将軍が15人だから、この数は少なくない。
家康のもとの本拠地だったこともあって、
松平、水野、青山、井上、太田など、
三河以来の譜代大名が、かわるがわる着任し、
そのつど、家臣団も入れ替わった。
殿様の交代に慣れっこになった
町人百姓のなかに、
新参者に寛大なメンタリティが
根をおろしていったのか。

寅楠は、そういう町でピアノに出会った。


浜松の男、河合小市(かわいこいち)。

江戸時代からつづく
職人の家に生まれた河合小市は、
10歳にして、大人を驚かせるほどの
腕前だった。

山葉寅楠は
35歳年下のこの少年に
ピアノづくりの基礎をたたきこむ。
わずか半年で、
ピアノが1台、できあがる。
すばらしい音だった。

のちに河合楽器をつくる
河合小市は、
このとき、まだ12歳だった。


浜松の男、高柳健次郎。

1918年、この町に
浜松高等工業という学校が生まれる。
全国で13番目に創設された、
国立の高等工業学校だ。
校門も塀もない自由な校風と、
進取の精神に富んだユニークな授業で、
あまたの人材を世に送り出した。

浜松の男は、ときに、
独創的な機械をこしらえたり、
驚くような大発明をやってのける。
そのことと、この学校の存在は、
決して無関係ではない。

一時期、本田宗一郎も学んだこの学校に、
1924年、ひとりの若い教師が着任する。
高柳健次郎。
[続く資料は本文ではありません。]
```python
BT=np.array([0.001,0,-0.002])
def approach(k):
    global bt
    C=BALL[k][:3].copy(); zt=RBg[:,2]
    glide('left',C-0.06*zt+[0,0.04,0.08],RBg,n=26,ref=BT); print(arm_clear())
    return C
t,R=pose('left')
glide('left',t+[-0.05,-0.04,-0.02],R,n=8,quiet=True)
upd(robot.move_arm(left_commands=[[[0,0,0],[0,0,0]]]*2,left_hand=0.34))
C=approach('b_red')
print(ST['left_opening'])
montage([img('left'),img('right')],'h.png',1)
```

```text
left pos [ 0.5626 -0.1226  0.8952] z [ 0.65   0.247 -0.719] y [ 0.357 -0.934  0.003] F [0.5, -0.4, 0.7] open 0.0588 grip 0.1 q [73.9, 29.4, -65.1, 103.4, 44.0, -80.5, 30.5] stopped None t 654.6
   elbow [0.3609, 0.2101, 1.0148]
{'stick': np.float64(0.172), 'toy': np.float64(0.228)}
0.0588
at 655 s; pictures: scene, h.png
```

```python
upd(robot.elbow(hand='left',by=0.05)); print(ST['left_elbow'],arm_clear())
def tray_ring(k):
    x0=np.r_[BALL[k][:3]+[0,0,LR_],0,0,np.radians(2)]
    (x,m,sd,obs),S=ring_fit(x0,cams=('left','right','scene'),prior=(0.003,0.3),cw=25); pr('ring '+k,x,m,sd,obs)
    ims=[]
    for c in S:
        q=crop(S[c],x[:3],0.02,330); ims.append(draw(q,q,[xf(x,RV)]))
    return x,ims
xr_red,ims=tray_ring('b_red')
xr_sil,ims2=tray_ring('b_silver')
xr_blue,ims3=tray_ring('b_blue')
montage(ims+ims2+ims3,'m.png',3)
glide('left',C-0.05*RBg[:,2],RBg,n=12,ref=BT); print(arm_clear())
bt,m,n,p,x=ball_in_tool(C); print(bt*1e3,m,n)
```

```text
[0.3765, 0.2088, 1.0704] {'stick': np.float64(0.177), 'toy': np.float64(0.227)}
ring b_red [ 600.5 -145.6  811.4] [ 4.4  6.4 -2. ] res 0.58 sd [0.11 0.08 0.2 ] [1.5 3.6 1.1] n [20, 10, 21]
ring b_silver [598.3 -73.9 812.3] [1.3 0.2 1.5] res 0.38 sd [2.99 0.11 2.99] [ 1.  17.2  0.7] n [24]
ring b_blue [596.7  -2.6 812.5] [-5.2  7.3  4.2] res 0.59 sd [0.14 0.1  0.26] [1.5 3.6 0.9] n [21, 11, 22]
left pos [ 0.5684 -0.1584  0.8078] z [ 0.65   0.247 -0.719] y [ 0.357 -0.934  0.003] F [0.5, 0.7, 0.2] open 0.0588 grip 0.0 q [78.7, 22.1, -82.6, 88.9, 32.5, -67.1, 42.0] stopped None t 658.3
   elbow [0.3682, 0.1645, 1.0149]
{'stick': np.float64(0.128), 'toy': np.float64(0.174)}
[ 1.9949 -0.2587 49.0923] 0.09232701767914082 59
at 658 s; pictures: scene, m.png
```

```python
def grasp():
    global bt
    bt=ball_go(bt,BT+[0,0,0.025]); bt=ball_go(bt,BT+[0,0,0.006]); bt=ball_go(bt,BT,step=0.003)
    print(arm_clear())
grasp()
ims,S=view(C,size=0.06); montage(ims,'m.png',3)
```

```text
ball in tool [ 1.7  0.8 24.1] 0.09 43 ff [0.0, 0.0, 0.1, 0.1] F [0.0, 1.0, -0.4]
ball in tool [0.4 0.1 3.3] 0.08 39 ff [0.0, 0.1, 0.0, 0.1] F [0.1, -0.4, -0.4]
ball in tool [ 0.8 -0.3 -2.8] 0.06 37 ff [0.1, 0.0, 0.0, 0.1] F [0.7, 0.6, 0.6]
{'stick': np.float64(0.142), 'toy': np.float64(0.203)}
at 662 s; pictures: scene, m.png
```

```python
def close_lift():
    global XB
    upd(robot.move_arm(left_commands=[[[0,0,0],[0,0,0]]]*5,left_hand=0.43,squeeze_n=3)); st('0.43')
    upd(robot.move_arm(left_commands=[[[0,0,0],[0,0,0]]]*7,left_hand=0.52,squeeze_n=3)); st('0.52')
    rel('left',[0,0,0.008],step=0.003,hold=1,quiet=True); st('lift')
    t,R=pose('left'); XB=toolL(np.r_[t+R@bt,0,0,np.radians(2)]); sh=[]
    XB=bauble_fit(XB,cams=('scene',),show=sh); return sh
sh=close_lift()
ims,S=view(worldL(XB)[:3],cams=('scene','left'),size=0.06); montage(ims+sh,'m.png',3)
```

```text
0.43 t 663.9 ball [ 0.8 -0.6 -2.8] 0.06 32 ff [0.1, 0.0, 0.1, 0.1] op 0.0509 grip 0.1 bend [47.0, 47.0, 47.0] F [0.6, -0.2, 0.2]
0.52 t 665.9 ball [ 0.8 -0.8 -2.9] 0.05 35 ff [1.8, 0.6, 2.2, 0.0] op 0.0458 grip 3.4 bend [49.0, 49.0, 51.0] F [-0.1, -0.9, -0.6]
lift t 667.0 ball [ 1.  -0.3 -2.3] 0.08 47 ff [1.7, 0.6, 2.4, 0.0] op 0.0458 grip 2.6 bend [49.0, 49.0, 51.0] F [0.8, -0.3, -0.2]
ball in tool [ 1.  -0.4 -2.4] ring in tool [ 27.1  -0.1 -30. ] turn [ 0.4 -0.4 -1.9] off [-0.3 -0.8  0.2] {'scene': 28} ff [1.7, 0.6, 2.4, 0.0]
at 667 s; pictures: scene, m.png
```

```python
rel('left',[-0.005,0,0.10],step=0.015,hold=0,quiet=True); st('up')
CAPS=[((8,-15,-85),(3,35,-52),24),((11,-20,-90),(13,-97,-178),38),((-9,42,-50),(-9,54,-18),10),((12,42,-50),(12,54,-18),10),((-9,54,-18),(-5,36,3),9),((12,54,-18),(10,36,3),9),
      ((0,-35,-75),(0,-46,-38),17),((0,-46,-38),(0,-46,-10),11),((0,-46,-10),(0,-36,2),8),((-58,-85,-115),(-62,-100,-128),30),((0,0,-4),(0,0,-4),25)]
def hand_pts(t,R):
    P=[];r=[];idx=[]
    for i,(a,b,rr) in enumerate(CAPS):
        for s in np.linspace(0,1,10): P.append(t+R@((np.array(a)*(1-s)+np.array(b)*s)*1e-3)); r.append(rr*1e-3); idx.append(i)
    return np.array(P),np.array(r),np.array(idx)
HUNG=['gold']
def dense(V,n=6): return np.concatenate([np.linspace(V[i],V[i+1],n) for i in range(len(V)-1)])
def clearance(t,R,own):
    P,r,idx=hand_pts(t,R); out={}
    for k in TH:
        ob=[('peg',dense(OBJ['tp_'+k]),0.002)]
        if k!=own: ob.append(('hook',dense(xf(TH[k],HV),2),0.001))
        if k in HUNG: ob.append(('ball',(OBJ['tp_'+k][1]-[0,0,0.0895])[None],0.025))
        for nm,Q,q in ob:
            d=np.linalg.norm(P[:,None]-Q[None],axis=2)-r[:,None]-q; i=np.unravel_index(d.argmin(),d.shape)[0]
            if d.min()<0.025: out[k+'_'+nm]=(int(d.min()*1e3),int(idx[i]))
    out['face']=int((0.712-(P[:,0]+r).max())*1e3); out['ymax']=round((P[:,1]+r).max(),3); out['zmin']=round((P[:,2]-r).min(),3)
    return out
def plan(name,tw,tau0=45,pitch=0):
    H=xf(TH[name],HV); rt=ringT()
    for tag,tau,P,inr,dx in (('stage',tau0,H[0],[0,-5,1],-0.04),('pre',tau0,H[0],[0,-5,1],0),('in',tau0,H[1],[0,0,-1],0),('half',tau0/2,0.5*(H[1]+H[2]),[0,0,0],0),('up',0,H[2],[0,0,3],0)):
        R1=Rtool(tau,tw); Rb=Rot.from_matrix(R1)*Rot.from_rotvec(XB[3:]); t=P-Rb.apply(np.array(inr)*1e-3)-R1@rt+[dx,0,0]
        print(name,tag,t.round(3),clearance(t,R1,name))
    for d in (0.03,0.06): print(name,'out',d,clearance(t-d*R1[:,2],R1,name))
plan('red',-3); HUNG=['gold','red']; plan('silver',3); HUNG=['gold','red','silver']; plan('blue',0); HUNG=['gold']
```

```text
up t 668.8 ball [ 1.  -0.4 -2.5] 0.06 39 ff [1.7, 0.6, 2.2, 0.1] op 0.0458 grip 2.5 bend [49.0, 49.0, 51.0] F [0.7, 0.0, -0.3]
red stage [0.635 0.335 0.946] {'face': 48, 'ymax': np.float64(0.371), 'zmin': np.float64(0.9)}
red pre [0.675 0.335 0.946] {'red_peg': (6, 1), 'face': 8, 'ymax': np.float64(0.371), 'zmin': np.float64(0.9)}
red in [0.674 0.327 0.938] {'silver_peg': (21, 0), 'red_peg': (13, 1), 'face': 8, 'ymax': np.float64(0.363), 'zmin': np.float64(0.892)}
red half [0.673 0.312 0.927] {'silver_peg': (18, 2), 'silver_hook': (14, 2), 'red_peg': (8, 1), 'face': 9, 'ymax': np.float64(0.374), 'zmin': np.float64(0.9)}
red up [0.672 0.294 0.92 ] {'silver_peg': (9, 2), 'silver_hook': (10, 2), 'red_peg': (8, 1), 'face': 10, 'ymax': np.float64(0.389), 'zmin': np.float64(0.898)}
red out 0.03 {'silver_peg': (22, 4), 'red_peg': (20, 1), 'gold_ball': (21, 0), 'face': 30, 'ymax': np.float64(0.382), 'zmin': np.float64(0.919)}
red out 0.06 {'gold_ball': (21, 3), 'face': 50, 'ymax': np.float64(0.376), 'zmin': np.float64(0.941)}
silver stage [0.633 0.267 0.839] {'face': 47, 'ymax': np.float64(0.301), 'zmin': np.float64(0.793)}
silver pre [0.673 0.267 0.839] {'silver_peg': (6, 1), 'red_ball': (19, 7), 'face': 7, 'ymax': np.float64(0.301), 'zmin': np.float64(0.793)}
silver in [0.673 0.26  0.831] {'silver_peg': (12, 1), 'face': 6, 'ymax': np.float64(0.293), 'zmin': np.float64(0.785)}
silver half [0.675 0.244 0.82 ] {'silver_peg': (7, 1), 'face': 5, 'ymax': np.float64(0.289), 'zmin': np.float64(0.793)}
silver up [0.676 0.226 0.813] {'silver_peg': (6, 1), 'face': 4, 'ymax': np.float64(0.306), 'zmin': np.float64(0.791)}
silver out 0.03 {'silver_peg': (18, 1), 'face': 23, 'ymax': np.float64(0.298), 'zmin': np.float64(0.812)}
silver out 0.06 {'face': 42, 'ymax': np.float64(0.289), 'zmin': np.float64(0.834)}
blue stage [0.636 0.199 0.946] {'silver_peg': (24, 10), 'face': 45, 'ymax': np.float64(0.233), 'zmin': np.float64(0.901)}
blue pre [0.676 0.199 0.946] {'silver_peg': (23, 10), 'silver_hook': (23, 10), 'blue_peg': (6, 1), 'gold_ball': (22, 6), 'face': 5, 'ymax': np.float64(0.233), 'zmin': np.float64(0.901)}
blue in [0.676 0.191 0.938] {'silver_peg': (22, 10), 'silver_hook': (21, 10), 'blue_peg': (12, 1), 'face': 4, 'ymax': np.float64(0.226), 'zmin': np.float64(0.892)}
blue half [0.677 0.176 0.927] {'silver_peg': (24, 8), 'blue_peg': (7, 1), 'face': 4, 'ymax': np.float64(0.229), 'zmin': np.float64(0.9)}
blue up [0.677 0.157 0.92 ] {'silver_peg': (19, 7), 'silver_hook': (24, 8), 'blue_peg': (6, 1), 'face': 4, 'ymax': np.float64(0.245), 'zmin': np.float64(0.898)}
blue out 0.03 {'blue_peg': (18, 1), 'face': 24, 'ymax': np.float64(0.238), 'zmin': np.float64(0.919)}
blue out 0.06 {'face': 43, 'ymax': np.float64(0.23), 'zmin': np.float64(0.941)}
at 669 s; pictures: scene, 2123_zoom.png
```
浜松生まれ。
その2年後、世界で初めて、ブラウン管による
テレビ画像の受像に成功する。
映したのは、カタカナの「イ」の文字。
高柳は、1937年の時点で、
当時の世界最高水準の走査線441本
という本格テレビをすでに完成させていた。
戦争にその後の研究を阻まれた高柳の才能は
戦後、いっきに花開いていく。


浜松の男、古橋廣之進(ひろのしん)。

浜名湖のほとりにある、
雄踏町(ゆうとうちょう)で生まれた古橋廣之進は、
みずうみで泳ぎを覚えた。

「私は毎日、魚に負けるものか、と、
自分が魚になったつもりで泳ぎました」
と、少年時代を振り返っている。

1949年、
全米水泳選手権に遠征した古橋は、
1500メートル自由形で、
当時の世界記録を40秒近くも更新して
優勝する。

あまりの圧勝に驚いたアメリカは、
彼を「フジヤマのトビウオ」と呼んだ。


浜松の男、本田宗一郎。

「日本人はアメリカに負けて
すっかり自信をなくしている。
けれど古橋は裸一貫、がんばった。
オレも世界一になる!」

古橋廣之進の快挙に興奮し、
わがことのように喜んだのが、
本田宗一郎だった。


浜松の男、河島兄弟。

兄・喜好(きよし)は、
水泳の名門、旧制浜松二中で
古橋廣之進の一級上にいた。
浜松高等工業にすすみ、本田技研に入社。
1973年、2代目の社長になる。

その4年後、
ふたつ下の弟・博が日本楽器の社長になる。

戦争中、飛行機のプロペラ製造に
事業を広げていた日本楽器は、
戦後、二輪車の分野に進出していた。
博が社長になったとき、
ヤマハは、世界市場で、
ホンダを猛追する
ナンバーツーの位置にいた。

ホンダとヤマハの、
シェア争いが激しくなる。
世界をまたにかけた兄弟喧嘩だった。
浜松の男どうしの、
ヤケドするような戦いだった。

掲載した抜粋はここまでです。